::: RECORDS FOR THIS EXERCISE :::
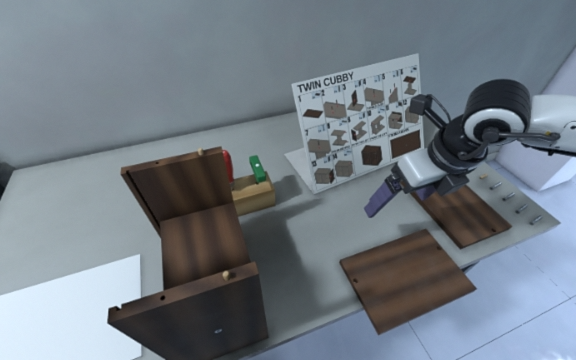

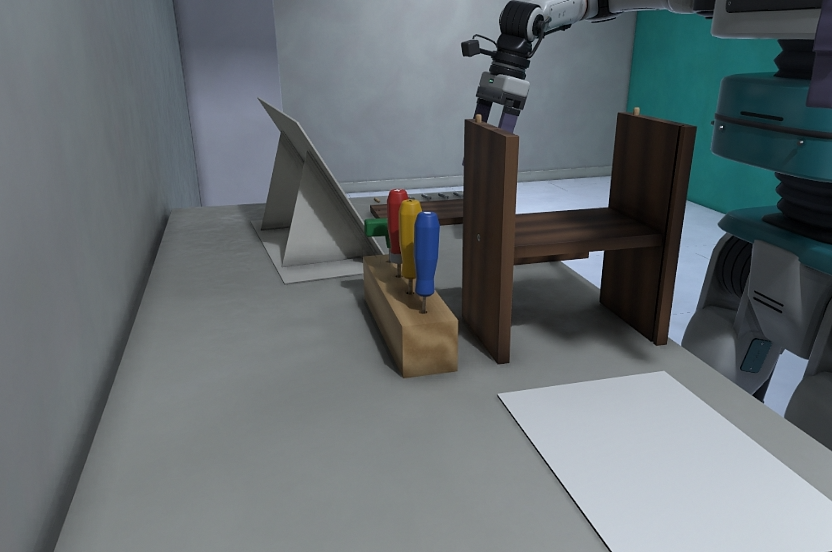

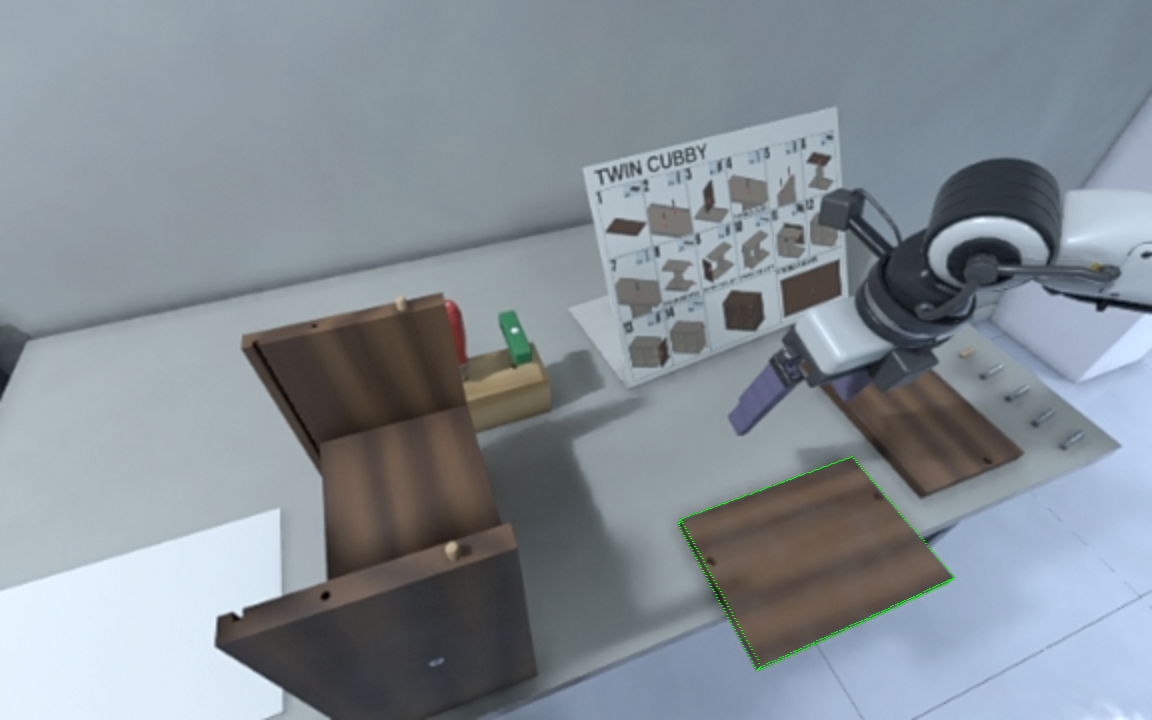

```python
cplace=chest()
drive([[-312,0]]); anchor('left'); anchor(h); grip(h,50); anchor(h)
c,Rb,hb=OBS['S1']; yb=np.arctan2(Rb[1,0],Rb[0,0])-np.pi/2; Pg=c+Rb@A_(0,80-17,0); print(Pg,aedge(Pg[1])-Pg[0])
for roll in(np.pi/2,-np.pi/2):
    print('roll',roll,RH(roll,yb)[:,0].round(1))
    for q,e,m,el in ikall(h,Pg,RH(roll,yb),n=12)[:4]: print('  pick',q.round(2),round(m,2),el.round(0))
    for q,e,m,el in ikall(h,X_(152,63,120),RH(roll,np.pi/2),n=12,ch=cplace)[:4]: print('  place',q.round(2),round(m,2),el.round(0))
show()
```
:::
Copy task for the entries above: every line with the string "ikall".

    for q,e,m,el in ikall(h,Pg,RH(roll,yb),n=12)[:4]: print('  pick',q.round(2),round(m,2),el.round(0))
    for q,e,m,el in ikall(h,X_(152,63,120),RH(roll,np.pi/2),n=12,ch=cplace)[:4]: print('  place',q.round(2),round(m,2),el.round(0))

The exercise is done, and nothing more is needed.